In a separate analysis, the researchers approached the idea of a habit in a different way. They reasoned that if habits are somewhat automatic, then we can think about something else while we are engaged in the habitual behaviors. Because they asked the students what they were doing and what they were thinking about, the researchers were able to determine how often there was a mismatch between behavior and thoughts. Approximately 47% of the time, thoughts were about something other than what they were doing, a percentage very close to the 43% estimate from the previous paragraph. However, even though the data support the idea that we can and often do think about other things while engaging in habitual behaviors, we are not zombies—about 40% of the time, people were thinking about activities they labeled as habits while engaging in them. The experimenters explain that this is “consistent with the idea that this mode of behavior is best characterized by minimal or sporadic cognitive monitoring and not by the complete absence of thought.”[3]

The researchers report one other interesting finding about habitual behaviors. When people engaged in habitual behaviors they reported lower negative emotions than when they were performing non-habitual activities. Specifically, habitual behaviors were associated with lower stress, reduced likelihood of feeling overwhelmed, and lower probability of feeling out of control. Happily, people did not feel less interested or less motivated while engaging in habitual behaviors, so reduced emotional reactions were not caused by becoming disengaged or less attentive.

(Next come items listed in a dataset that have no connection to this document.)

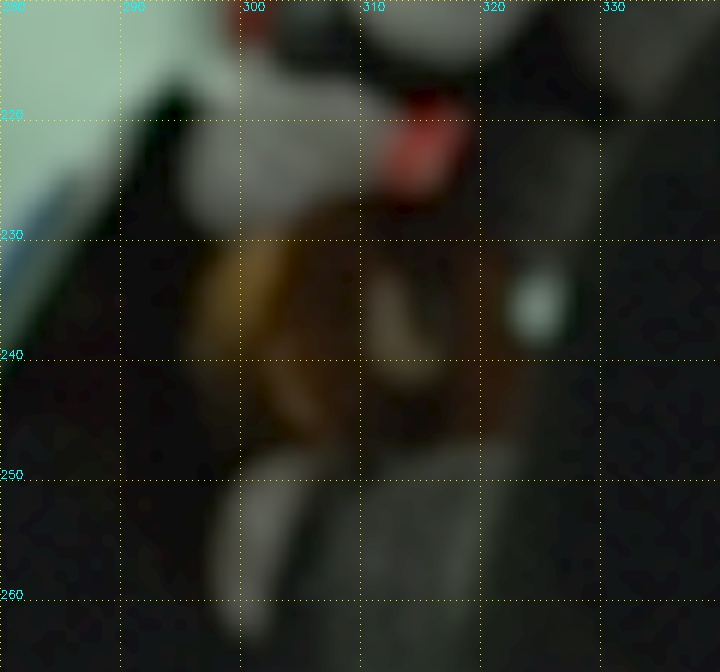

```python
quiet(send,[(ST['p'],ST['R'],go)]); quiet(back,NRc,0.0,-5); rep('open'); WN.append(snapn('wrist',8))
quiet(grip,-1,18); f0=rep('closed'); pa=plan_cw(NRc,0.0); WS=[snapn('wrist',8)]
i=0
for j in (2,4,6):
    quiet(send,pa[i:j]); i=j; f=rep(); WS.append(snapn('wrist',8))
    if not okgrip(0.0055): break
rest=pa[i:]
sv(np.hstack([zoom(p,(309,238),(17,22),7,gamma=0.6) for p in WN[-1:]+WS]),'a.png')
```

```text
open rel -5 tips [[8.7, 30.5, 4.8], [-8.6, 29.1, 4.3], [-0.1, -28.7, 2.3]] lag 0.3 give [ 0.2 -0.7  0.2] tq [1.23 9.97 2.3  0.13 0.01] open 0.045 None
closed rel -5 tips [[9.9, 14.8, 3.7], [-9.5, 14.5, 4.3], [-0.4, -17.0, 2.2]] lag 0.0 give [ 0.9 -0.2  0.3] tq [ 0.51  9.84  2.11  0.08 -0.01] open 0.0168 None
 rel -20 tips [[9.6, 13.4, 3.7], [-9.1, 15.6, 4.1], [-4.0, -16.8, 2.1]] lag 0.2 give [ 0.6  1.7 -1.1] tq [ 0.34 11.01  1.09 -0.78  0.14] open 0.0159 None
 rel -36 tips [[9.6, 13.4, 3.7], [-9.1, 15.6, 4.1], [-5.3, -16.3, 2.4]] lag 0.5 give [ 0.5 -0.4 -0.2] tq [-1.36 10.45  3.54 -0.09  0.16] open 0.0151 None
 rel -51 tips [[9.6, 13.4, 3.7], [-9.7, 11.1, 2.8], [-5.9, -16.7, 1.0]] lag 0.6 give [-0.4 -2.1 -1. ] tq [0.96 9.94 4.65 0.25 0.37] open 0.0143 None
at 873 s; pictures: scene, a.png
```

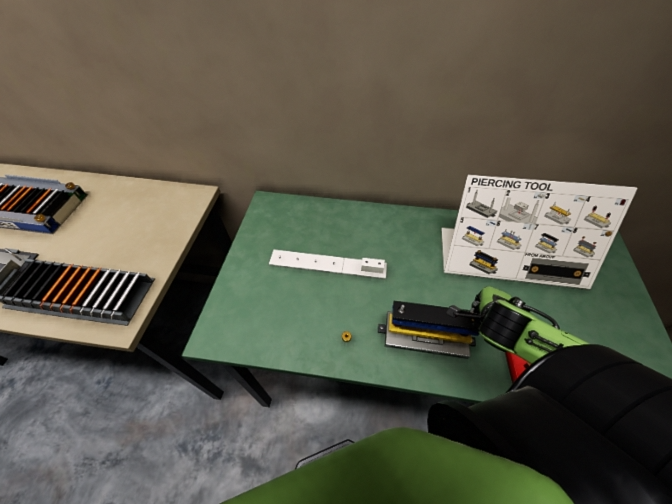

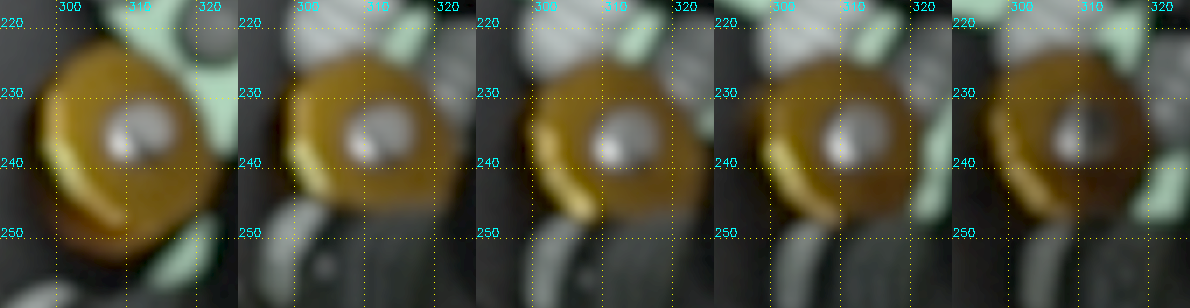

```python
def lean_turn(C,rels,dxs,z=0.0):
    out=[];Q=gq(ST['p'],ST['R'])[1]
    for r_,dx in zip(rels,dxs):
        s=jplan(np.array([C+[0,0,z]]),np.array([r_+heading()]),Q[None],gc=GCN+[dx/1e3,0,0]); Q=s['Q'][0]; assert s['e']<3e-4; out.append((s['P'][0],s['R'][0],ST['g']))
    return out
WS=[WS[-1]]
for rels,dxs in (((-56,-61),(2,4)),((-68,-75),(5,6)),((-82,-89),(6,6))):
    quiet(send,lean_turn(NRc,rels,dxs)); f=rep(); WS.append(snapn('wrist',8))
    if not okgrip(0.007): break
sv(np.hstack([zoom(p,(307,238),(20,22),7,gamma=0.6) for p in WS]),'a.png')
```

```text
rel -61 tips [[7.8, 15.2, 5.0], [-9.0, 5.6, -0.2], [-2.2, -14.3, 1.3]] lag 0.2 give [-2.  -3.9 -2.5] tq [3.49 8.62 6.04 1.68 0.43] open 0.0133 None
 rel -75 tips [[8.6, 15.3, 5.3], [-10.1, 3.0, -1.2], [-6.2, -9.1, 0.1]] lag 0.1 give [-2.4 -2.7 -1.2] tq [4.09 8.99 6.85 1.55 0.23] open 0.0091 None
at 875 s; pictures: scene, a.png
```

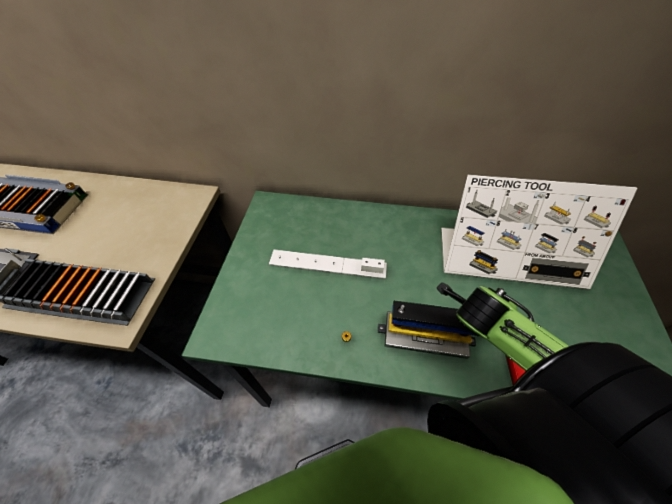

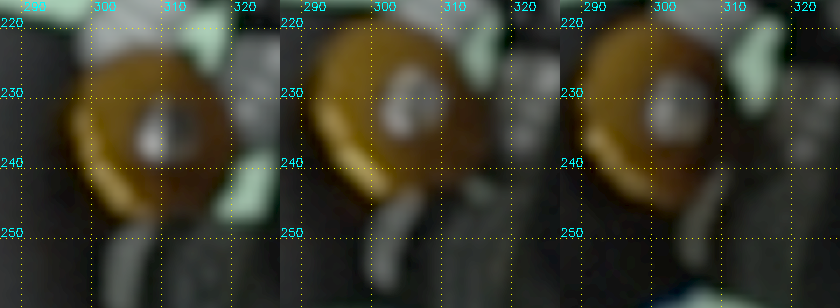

Studying Habits by Changing Them

An important insight about habits is that they are activated by triggers in the environment. These triggers can be people or places, events or the time of day. The important idea is that we have learned to respond to something outside of us (i.e., the trigger) with a specific behavior (the habit). We will come back to this idea that the situation initiates the habitual behavior later when we talk about changing your own habits, but first we will look at a set of studies by Wendy Wood, David Neal, and their colleagues. This is just one of many studies of habits that these and other researchers have conducted. It will give you an idea of how we can learn more about psychological processes by manipulating the details of a common event to see how people’s behavior changes.

The Popcorn Study

Movie theater attendance is on the decline in the United States, but going to the movies is still popular. Of course, we go to the theater to see the movie, but for many people the experience is just not complete without the right refreshments: popcorn, candy, and soft drinks. You may be too health-conscious to buy these snacks, but most movie theaters depend on their concession stands to stay open.[4] Eating popcorn in a movie theater is a great example of a habit: a behavior that is triggered by a particular setting—the movie theater.

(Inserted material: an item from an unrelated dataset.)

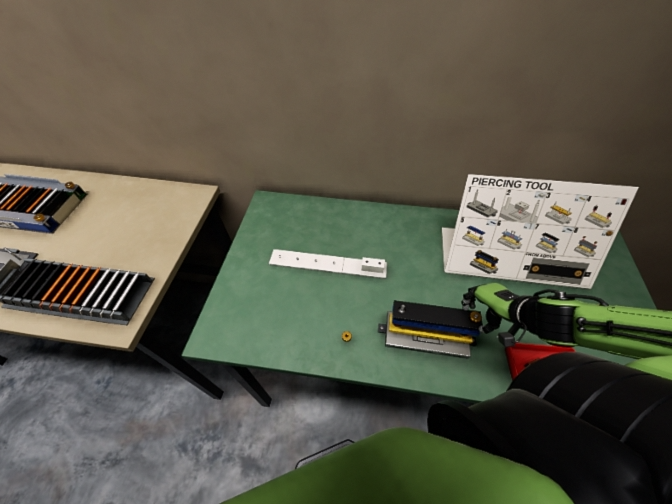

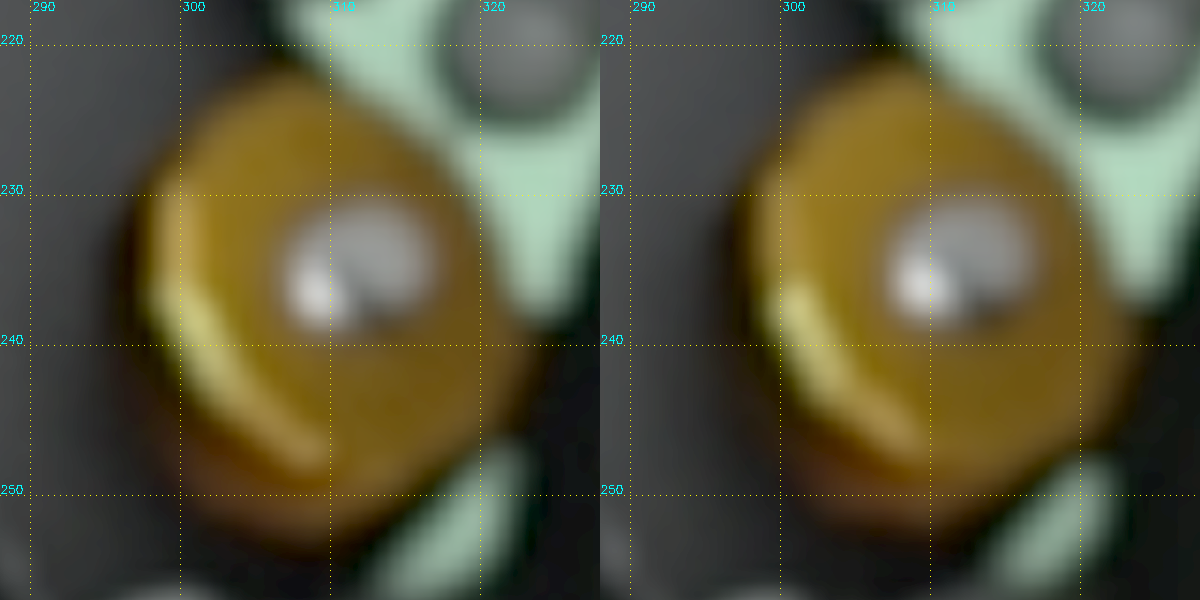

In 2011, David Neal, Wendy Wood, and some of their students published a study in which they used the movie theater-popcorn connection to study habitual behaviors.[5] They looked for evidence that movie theaters really do trigger eating popcorn. But checking out the validity of that claim was just the starting point for studying the popcorn habit.

The Setup

Figure 3. Researchers set out to test whether students would eat more popcorn in a movie-theater room, like this one, or in a regular meeting room.

The experiments were conducted on the campus of the University of Southern California (USC). The campus has a cinema that regularly shows films that are popular among students.[6] They recruited students and assigned them to one of two conditions. In the Cinema condition, the students went into the theater before the regular movie started and they watched and rated movie trailers. The important thing to understand is that the setting looked, sounded, smelled, and felt like a movie theater (which, of course, it was).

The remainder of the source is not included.